CHP (People’s Republican Party) leader Kilicdaroglu “seems to have significant support in different social segments. In such polarized societies, it is not an easy task to offer solutions for every issue and to unite the society around them,” Demirtas said.
Former HDP (Peoples’ Democratic party) Co-Chair said that Kilicdaroglu suffers a great injustice in a debate surrounding his Alevi identity, which some see as a frailty against a powerful Erdogan, Turkey’s president who already announced himself as the candidate of the ruling block.
Six opposition parties including the CHP who made an alliance against the ruling block are working on putting forward a joint name to run against Erdogan at the elections, but yet to declare a candidate. HDP is not among that opposition bloc.
Kilicdaroglu, who already voiced his willingness to run should the opposition alliance agree on his name, said in late June that it would be more appropriate to put forward a joint candidate with the HDP, which had 11,7 percent of the votes in the 2018 elections.
Those who think that Turkey is their private registered land poison the political scene.
Demirtas also blasted nationalist circles who wanted to exclude Kurds from Turkey’s political scene.
Recently, when a CHP deputy said it would only be natural for the HDP to be given a minister when he was talking about a hypothetical cabinet, he was lambasted not only by the ruling block but also by nationalist Iyi Party (Good Party) from the opposition, whose chair said they could not “coexist with HDP.”
“The language they use is politically unethical, offensive and exclusionary. The haste to get a couple of nationalist votes demonstrated the very essence of these people,” Demirtas said.
HDP is accused by nationalist parties of having ties with the PKK (Kurdistan Workers Party), an armed group that has been fighting Turkey for four decades, but it denies allegations.

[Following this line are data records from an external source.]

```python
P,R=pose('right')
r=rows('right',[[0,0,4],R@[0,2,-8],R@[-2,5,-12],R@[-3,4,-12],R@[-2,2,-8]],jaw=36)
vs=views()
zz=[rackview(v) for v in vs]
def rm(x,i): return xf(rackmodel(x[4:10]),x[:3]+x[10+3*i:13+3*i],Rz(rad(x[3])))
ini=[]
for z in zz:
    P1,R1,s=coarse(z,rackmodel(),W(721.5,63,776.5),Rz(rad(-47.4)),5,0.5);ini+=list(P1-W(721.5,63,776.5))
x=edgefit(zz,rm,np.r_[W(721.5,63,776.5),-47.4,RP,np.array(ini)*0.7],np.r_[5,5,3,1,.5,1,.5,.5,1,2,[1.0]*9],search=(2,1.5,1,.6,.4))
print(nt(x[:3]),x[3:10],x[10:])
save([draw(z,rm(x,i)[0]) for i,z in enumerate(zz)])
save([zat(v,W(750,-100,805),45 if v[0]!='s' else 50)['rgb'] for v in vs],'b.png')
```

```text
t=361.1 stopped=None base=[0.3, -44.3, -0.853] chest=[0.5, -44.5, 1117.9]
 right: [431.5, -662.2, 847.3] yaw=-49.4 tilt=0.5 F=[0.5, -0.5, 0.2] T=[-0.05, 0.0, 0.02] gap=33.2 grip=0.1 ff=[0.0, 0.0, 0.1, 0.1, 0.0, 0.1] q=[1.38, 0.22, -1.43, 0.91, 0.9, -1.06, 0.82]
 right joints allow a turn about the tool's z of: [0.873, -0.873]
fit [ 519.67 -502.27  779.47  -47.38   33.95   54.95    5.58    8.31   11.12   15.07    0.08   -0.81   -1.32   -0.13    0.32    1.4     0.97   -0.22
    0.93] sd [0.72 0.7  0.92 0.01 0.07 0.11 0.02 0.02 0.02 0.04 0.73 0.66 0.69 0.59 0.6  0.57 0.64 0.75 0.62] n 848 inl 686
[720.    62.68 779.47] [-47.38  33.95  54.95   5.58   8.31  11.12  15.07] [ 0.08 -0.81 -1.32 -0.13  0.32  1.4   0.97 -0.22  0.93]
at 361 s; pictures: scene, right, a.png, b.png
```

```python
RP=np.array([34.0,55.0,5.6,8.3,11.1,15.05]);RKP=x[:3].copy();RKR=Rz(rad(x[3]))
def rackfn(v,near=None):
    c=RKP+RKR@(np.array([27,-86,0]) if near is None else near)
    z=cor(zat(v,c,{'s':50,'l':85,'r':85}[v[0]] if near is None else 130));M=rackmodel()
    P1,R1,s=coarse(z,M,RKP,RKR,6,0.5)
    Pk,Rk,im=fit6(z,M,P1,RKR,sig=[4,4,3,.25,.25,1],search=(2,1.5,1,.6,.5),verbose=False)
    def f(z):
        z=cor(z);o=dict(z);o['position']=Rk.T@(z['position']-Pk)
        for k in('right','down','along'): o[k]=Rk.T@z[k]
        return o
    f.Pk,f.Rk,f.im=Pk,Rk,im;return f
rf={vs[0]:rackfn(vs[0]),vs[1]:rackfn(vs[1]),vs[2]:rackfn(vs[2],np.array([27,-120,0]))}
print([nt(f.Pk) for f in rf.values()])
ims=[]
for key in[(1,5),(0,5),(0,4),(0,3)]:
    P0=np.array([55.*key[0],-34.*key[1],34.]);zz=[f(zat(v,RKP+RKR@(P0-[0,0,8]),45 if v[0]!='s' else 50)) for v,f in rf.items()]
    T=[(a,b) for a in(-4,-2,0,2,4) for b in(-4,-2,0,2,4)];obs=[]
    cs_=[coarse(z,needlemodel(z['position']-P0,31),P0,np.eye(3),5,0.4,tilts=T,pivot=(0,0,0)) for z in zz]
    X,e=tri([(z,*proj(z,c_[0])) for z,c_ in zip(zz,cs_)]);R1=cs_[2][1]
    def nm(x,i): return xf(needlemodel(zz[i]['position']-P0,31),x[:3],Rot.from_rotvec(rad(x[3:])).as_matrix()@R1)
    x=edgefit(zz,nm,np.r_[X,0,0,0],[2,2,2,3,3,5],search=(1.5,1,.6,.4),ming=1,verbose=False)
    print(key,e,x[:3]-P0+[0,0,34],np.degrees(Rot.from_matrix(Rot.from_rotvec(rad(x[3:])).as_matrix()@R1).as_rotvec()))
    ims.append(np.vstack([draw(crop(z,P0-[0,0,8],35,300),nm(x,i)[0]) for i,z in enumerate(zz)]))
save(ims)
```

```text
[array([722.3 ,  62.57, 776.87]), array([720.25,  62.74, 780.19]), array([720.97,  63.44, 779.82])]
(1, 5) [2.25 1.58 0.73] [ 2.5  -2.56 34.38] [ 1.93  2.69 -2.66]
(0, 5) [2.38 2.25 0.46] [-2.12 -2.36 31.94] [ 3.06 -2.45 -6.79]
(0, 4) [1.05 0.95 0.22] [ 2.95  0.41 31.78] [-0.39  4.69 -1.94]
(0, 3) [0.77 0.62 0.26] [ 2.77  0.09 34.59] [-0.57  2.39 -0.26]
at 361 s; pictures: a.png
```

“Those who think that Turkey is their private registered land poison the political scene. They calculate how they can fill their pockets by discriminating people. And then they try to cover up the filth they spread with flags. This mentality turned Turkey into hell, bringing the society on the brink of economical, social and cultural collapse,” Demirtas said, adding that when a historical opportunity was rising for great change and reform, it was not acceptable to impose the old tricks in the name of a so-called opposition.